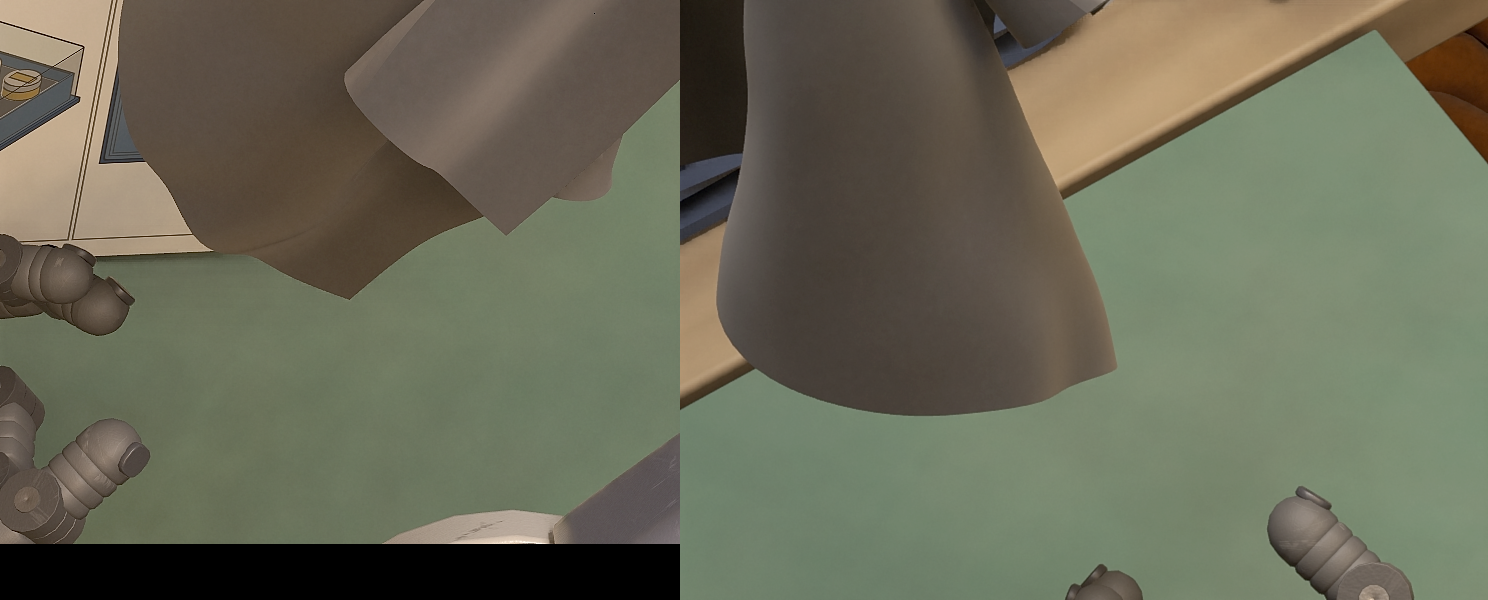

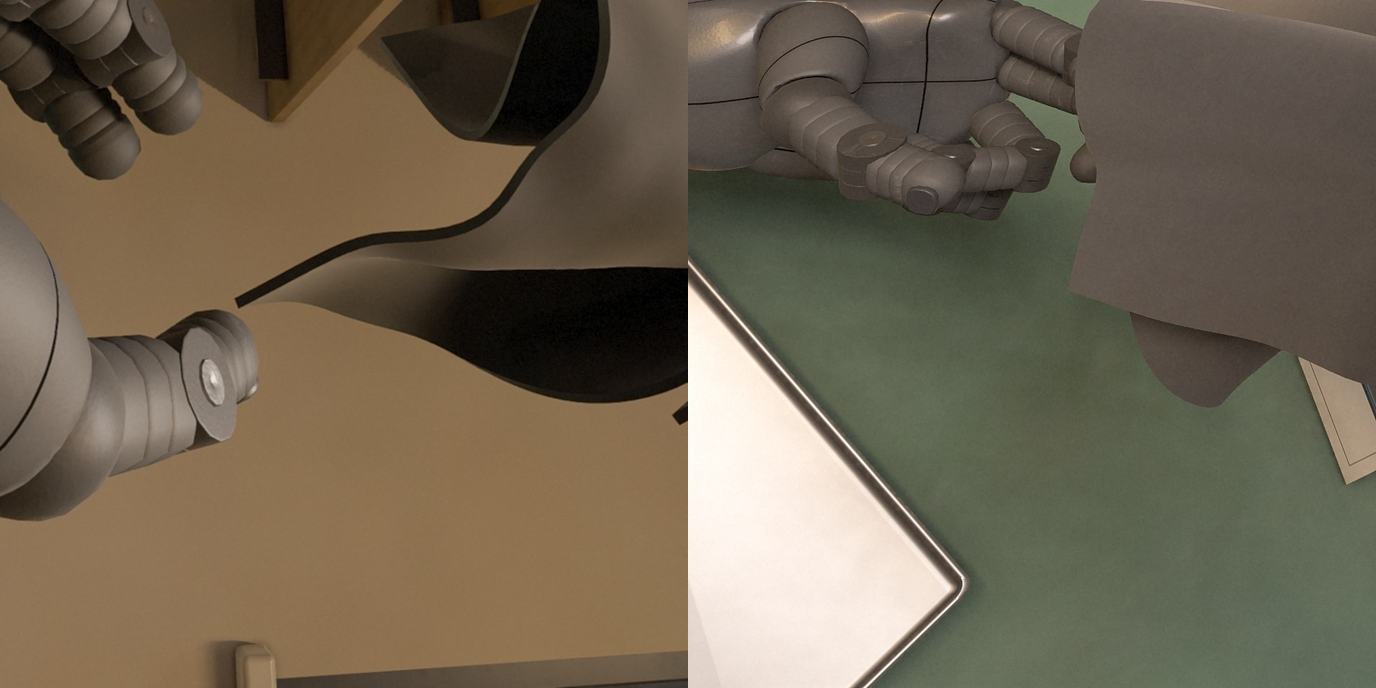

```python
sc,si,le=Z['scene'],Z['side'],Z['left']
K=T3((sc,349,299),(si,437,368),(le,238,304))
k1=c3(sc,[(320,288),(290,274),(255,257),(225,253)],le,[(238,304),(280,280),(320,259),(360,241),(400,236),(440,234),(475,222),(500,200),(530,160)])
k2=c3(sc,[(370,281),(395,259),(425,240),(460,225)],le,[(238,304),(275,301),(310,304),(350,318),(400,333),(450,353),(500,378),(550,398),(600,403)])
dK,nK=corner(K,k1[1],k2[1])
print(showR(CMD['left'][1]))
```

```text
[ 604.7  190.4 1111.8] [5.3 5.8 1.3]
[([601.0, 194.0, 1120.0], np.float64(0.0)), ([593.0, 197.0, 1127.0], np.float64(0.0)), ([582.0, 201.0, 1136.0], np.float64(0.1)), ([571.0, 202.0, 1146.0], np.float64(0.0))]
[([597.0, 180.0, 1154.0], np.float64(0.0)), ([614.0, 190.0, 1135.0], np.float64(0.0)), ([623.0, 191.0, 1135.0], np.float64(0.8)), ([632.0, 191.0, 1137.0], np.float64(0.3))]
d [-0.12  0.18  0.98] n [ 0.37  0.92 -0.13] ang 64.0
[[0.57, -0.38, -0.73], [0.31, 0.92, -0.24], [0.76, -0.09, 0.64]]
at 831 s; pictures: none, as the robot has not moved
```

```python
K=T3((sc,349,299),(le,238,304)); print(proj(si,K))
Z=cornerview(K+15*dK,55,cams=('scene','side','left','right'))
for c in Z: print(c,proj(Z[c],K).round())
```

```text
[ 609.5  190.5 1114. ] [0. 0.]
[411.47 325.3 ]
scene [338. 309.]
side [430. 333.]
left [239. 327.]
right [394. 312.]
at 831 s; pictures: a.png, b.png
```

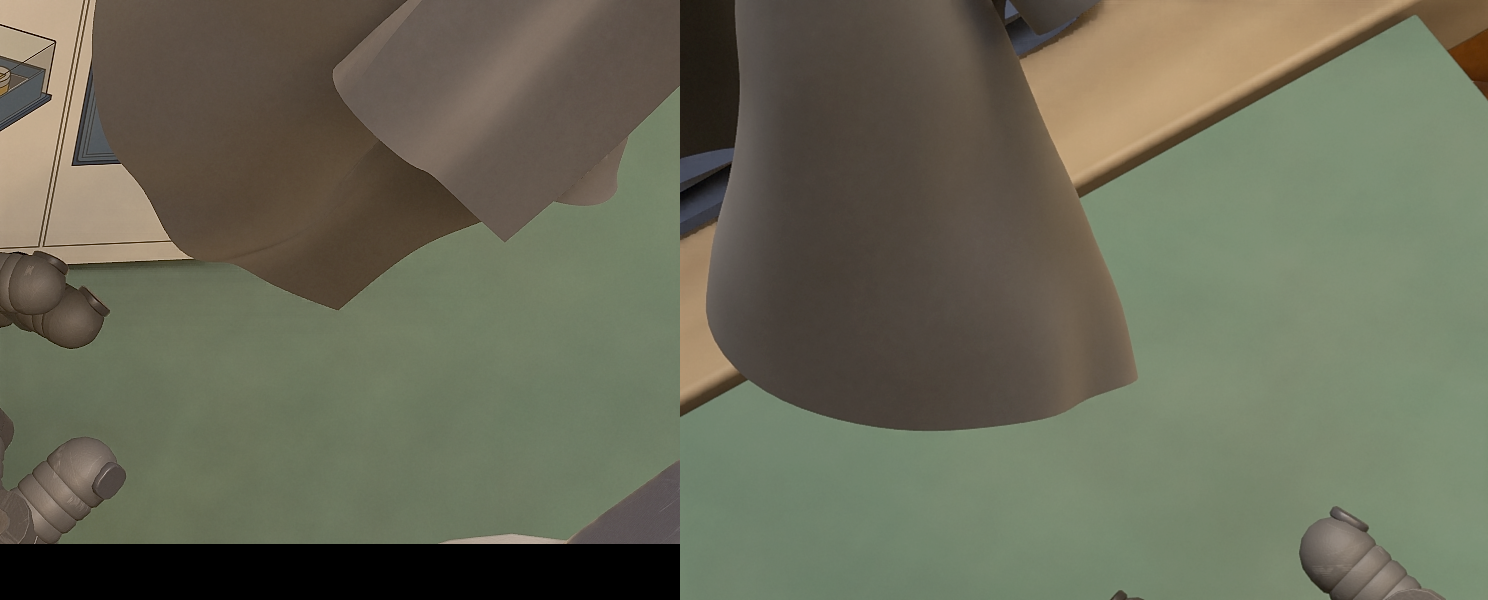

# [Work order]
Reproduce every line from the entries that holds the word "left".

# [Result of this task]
sc,si,le=Z['scene'],Z['side'],Z['left']
print(showR(CMD['left'][1]))
Z=cornerview(K+15*dK,55,cams=('scene','side','left','right'))
left [239. 327.]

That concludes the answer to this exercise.